Reporting entities, including traditional financial institutions and virtual asset service providers, should understand how these principles could shape expectations regarding their internal controls.
Fintech companies will better understand why states are increasingly approaching them not just about anti-money laundering (AML) concerns, but specifically about counterterrorist financing (CTF).
That last point is critical. For too long, CTF has been treated as an AML afterthought. The Algeria Principles shift the focus explicitly to terrorist financing, recognizing that it requires distinct tools, partnerships, and understanding.

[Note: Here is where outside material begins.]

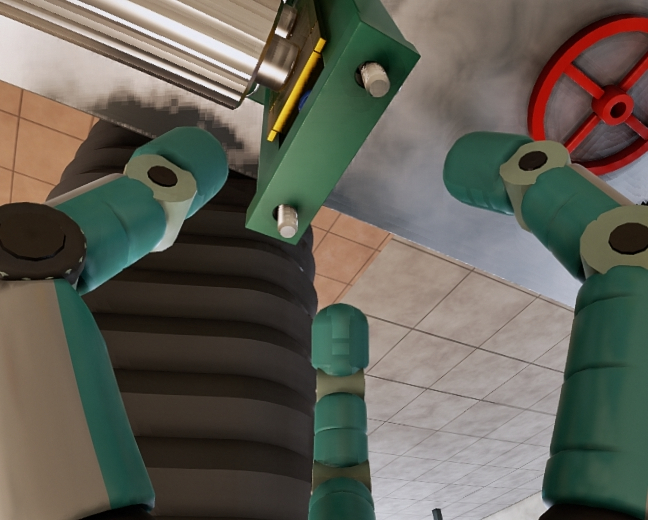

There are four key principles, and while they are expanded on at length (often with good and interesting suggestions for engagement and mitigation), they can be boiled down to the following:
Enhance understanding of terrorist financing risks in fintech
Develop and implement risk-based, proportionate regulation
Detect and disrupt the abuse of new technologies
Evaluate the impact of CTF measures on new technologies
Read the full document here.
Today’s Principles are Tomorrow’s Laws
The Algeria Principles aren’t revolutionary, but they are a necessary first step towards more engagement and possibly more regulation. They signal a recognition at the highest levels of international policymaking that terrorist financing has changed—and that our tools, partnerships, and policies need to change with it. If you work in fintech, regulation, compliance, or financial intelligence, these principles should be on your radar.